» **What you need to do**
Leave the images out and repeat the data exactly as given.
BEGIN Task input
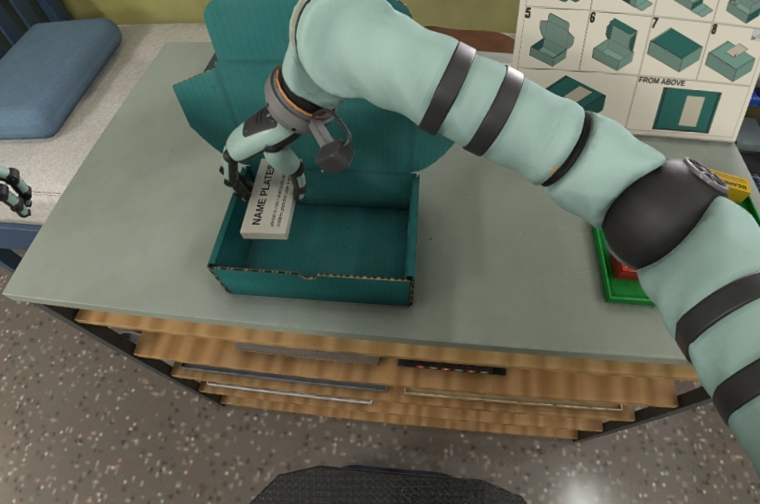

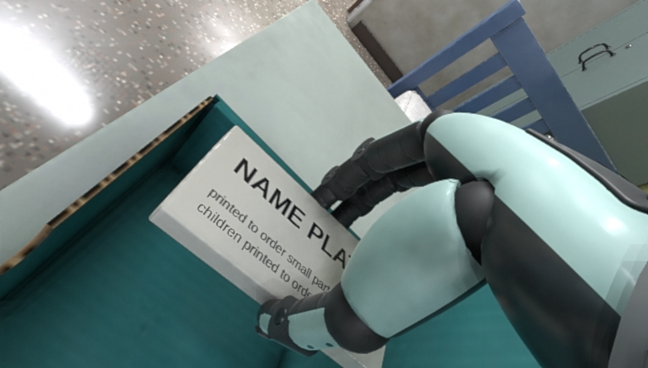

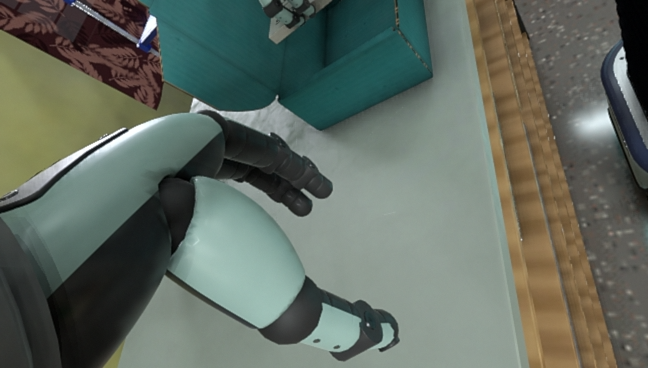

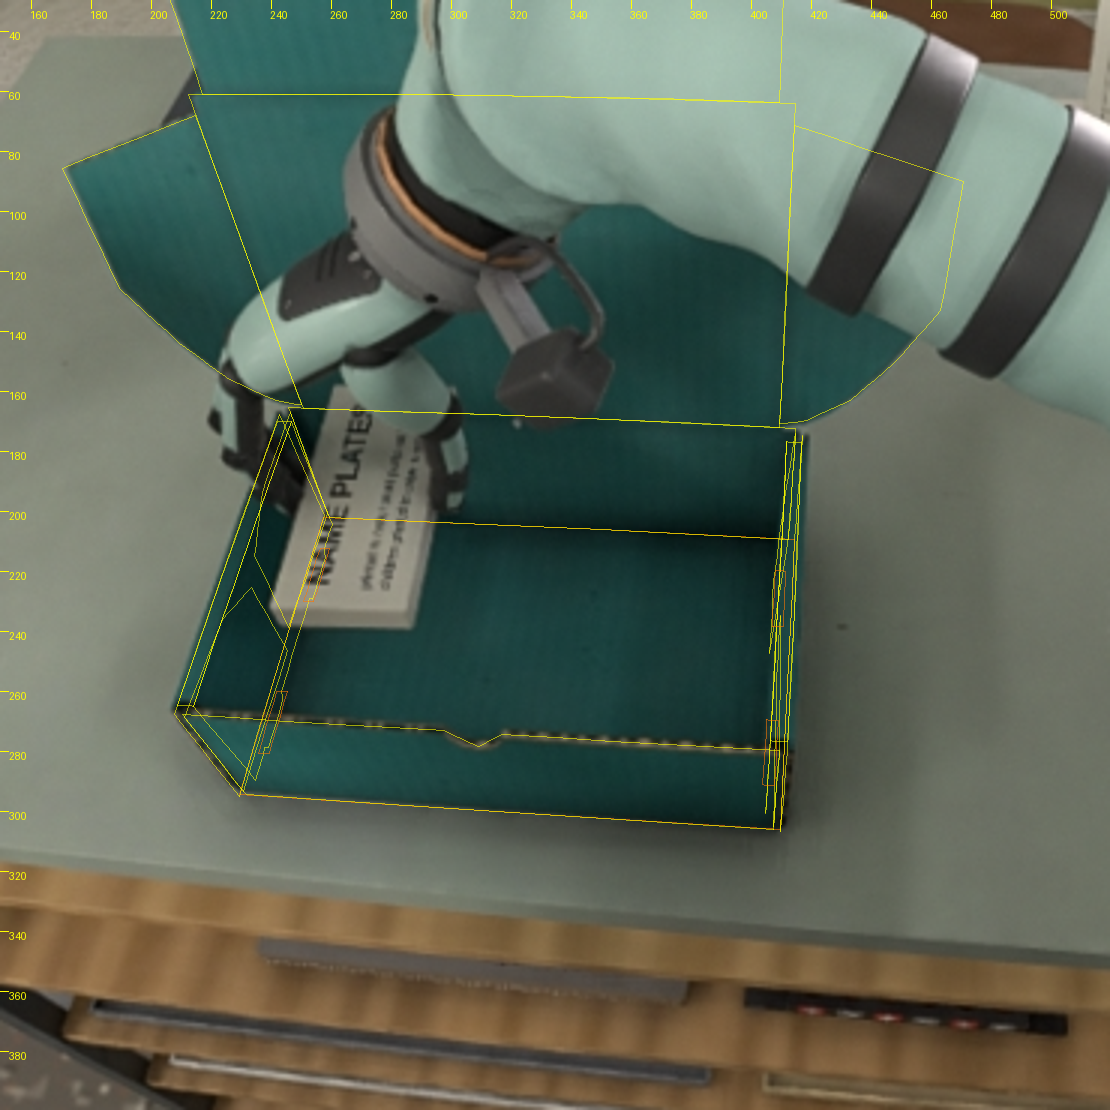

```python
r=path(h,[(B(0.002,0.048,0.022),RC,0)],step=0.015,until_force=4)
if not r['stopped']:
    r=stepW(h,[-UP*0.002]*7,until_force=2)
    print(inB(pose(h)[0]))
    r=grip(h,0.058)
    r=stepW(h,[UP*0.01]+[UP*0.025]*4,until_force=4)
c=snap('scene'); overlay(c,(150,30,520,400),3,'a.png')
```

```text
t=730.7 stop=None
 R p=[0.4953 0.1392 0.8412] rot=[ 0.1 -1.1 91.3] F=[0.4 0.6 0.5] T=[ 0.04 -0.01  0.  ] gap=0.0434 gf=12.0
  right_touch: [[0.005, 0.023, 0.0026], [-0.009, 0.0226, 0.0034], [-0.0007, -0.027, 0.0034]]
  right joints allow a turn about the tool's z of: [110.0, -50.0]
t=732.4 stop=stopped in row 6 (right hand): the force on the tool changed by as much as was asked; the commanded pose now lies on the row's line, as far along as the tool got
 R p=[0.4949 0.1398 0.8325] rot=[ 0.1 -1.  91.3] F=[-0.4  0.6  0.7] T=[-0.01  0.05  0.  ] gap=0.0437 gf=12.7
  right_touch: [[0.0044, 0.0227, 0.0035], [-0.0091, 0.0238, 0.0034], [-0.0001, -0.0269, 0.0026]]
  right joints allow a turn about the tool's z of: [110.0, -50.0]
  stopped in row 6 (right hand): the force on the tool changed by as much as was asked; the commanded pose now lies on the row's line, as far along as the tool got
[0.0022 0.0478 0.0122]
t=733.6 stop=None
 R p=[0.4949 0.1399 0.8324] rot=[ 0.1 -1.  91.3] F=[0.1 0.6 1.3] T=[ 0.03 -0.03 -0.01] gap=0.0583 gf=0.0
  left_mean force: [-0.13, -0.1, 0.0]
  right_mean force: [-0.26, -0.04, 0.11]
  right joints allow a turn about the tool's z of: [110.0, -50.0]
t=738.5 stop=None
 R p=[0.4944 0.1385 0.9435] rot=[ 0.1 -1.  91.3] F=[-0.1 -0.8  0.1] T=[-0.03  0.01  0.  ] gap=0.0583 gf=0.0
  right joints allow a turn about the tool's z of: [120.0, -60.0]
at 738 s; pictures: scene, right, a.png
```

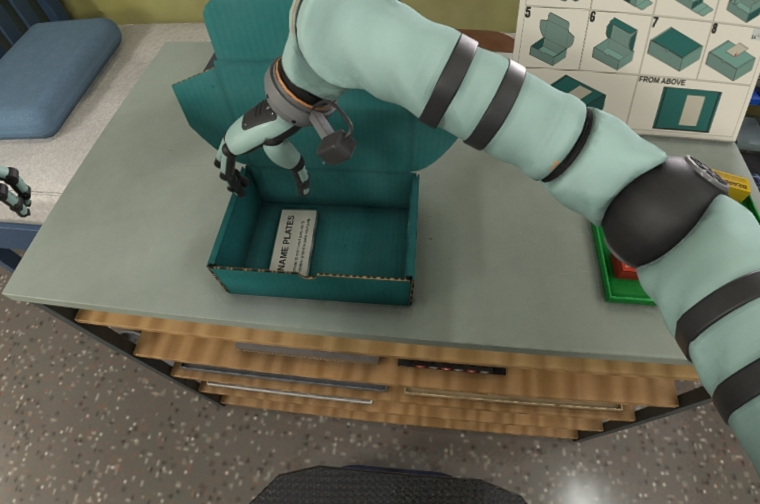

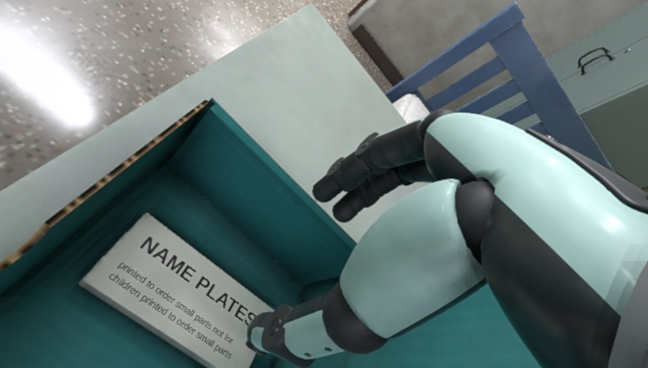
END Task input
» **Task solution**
```python
r=path(h,[(B(0.002,0.048,0.022),RC,0)],step=0.015,until_force=4)
if not r['stopped']:
    r=stepW(h,[-UP*0.002]*7,until_force=2)
    print(inB(pose(h)[0]))
    r=grip(h,0.058)
    r=stepW(h,[UP*0.01]+[UP*0.025]*4,until_force=4)
c=snap('scene'); overlay(c,(150,30,520,400),3,'a.png')
```

```text
t=730.7 stop=None
 R p=[0.4953 0.1392 0.8412] rot=[ 0.1 -1.1 91.3] F=[0.4 0.6 0.5] T=[ 0.04 -0.01  0.  ] gap=0.0434 gf=12.0
  right_touch: [[0.005, 0.023, 0.0026], [-0.009, 0.0226, 0.0034], [-0.0007, -0.027, 0.0034]]
  right joints allow a turn about the tool's z of: [110.0, -50.0]
t=732.4 stop=stopped in row 6 (right hand): the force on the tool changed by as much as was asked; the commanded pose now lies on the row's line, as far along as the tool got
 R p=[0.4949 0.1398 0.8325] rot=[ 0.1 -1.  91.3] F=[-0.4  0.6  0.7] T=[-0.01  0.05  0.  ] gap=0.0437 gf=12.7
  right_touch: [[0.0044, 0.0227, 0.0035], [-0.0091, 0.0238, 0.0034], [-0.0001, -0.0269, 0.0026]]
  right joints allow a turn about the tool's z of: [110.0, -50.0]
  stopped in row 6 (right hand): the force on the tool changed by as much as was asked; the commanded pose now lies on the row's line, as far along as the tool got
[0.0022 0.0478 0.0122]
t=733.6 stop=None
 R p=[0.4949 0.1399 0.8324] rot=[ 0.1 -1.  91.3] F=[0.1 0.6 1.3] T=[ 0.03 -0.03 -0.01] gap=0.0583 gf=0.0
  left_mean force: [-0.13, -0.1, 0.0]
  right_mean force: [-0.26, -0.04, 0.11]
  right joints allow a turn about the tool's z of: [110.0, -50.0]
t=738.5 stop=None
 R p=[0.4944 0.1385 0.9435] rot=[ 0.1 -1.  91.3] F=[-0.1 -0.8  0.1] T=[-0.03  0.01  0.  ] gap=0.0583 gf=0.0
  right joints allow a turn about the tool's z of: [120.0, -60.0]
at 738 s; pictures: scene, right, a.png
```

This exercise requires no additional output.